Aferré con fuerza la tésera y corrí introduciéndome en la espesura. Caminando deprisa por el sendero entre los árboles, noté mi corazón latiendo descompasadamente. Veía sus ojos oscuros, interrogadores diciéndome: «¿Quién eres?» Y me preguntaba a mí misma: «¿Quién soy?» Y sobre todo: «¿Quién es Enol?» Y dudaba de todo.

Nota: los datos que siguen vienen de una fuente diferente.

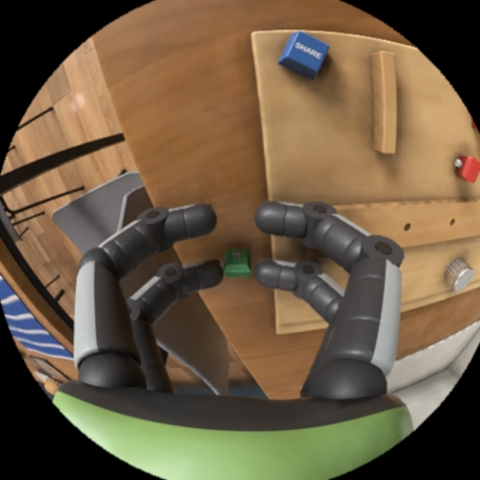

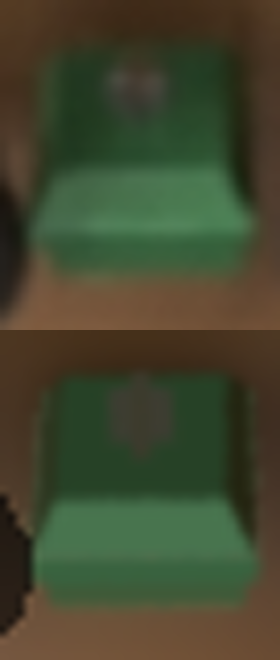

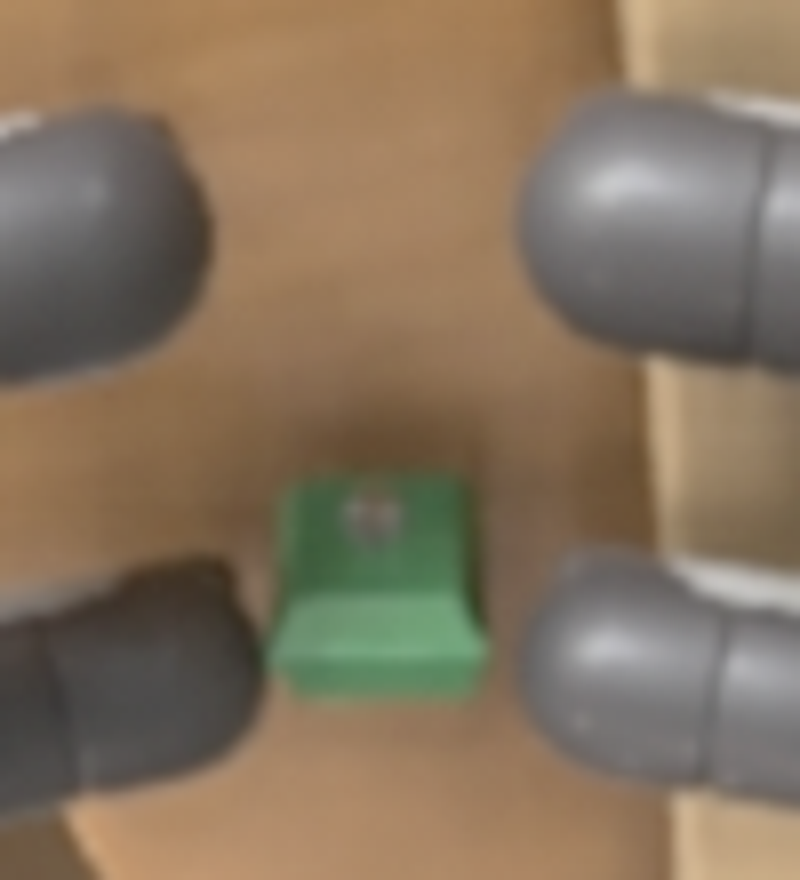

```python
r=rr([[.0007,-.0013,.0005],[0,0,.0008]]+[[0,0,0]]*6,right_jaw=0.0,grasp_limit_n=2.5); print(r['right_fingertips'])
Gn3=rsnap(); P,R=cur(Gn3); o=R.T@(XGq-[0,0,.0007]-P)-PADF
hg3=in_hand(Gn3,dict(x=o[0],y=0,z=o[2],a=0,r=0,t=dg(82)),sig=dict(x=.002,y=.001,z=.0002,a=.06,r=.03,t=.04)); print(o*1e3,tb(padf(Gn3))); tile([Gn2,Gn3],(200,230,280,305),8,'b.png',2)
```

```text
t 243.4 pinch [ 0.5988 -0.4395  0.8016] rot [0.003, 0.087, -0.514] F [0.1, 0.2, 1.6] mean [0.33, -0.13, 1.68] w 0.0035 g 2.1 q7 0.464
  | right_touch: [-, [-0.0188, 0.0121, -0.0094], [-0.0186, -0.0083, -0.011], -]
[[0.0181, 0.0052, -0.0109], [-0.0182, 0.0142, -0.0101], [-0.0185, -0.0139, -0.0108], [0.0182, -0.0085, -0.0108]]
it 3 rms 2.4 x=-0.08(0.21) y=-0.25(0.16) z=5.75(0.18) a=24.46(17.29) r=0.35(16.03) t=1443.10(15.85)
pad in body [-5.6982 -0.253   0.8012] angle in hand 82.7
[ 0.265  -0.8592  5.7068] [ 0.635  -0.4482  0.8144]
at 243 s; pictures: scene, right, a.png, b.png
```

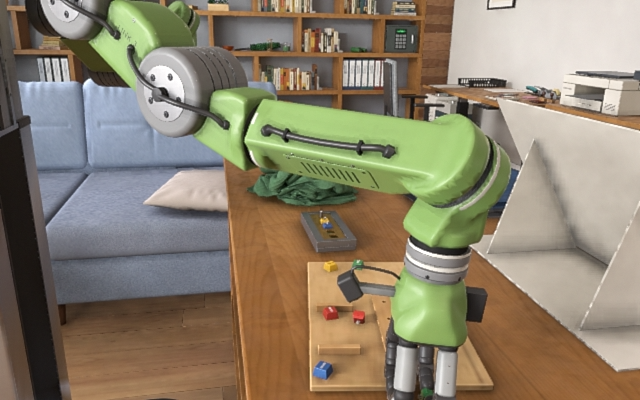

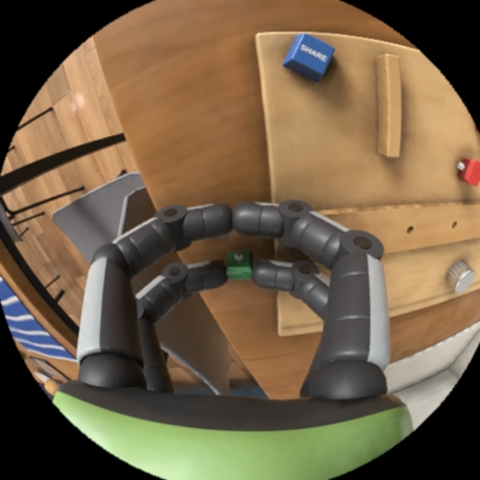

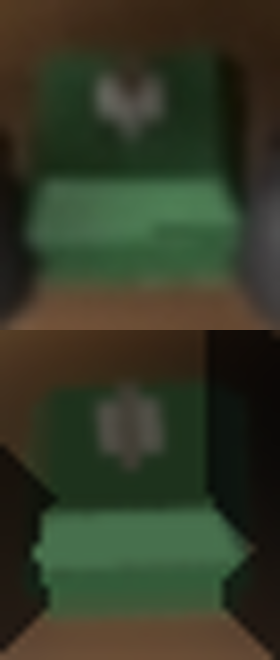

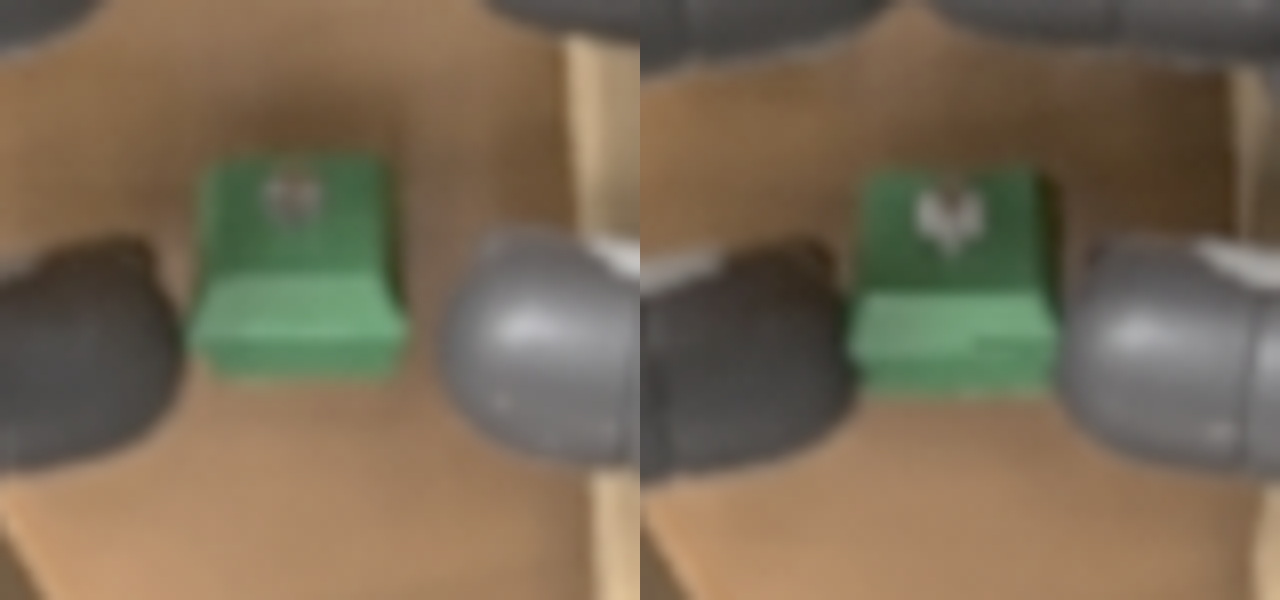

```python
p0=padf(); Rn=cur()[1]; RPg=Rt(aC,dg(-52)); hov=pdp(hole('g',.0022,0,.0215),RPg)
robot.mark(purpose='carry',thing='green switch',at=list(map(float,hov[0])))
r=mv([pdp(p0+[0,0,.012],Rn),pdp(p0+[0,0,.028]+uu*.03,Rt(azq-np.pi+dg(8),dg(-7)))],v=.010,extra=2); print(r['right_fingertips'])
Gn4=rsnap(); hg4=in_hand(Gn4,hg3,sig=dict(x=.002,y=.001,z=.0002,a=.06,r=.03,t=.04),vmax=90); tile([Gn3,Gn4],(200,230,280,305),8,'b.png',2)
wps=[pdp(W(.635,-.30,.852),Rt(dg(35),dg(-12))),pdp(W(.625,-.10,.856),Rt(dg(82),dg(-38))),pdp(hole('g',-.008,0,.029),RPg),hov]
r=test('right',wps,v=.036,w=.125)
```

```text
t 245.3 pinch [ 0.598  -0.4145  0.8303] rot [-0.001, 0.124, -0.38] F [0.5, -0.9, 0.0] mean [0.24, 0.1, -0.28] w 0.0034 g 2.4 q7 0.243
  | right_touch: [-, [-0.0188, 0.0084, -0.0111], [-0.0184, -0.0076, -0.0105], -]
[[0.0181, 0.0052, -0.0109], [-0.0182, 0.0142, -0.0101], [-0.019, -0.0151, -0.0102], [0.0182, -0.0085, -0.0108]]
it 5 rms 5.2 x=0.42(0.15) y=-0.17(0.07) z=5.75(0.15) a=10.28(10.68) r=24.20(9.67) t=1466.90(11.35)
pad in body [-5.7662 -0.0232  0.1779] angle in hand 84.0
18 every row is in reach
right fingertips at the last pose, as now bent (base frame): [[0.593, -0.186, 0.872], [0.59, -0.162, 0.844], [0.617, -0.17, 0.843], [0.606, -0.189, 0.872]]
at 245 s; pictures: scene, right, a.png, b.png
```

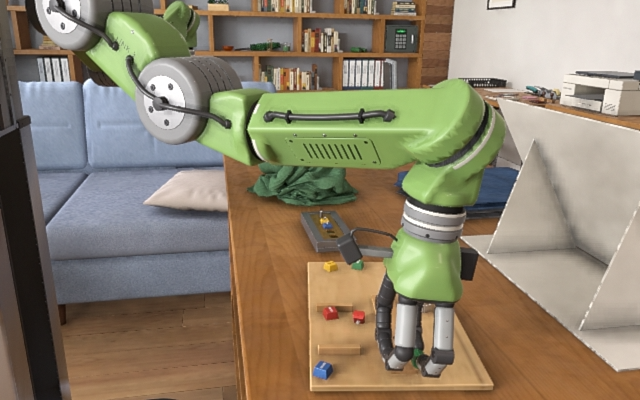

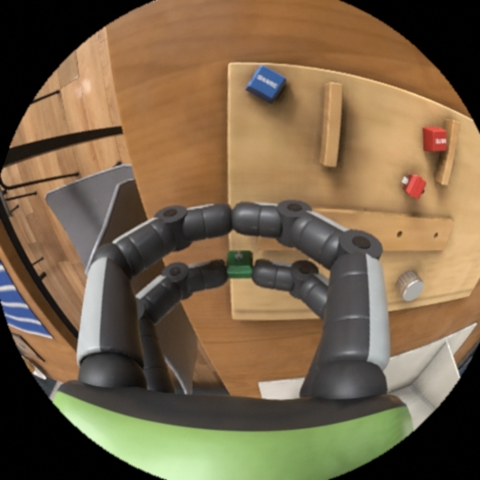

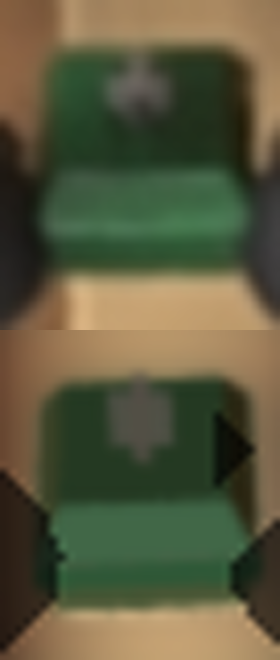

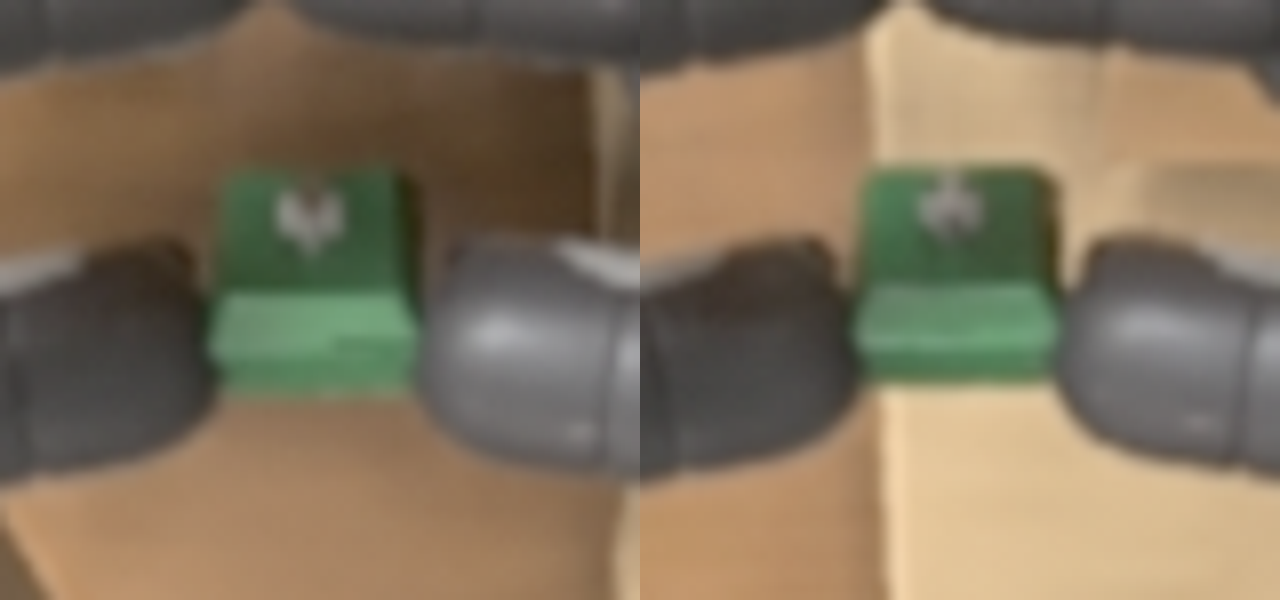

Los árboles se abrían en el camino, gradualmente en la senda entraba más luz, pero mis pensamientos eran oscuros. En los últimos meses, Enol había estado muy extraño, no me hablaba como antes, ni me enseñaba con sus pergaminos. Viajaba al sur la mayoría del tiempo. ¿Adónde se dirigía Enol cuando me dejaba con Marforia? A todas mis dudas sobre mi persona, en los últimos tiempos se sumaban las dudas sobre el herido. Algo en él me era familiar. Quizá tiempo atrás le había visto en uno de mis sueños. O quizás algo en él me recordaba mi infancia, el tiempo perdido de toda noción. Desde que él estaba en la cueva del bosque me sentía feliz, aunque un tanto asustada. En el fondo, casi prefería que Enol no estuviese cerca. No hubiera podido estar tanto tiempo con él.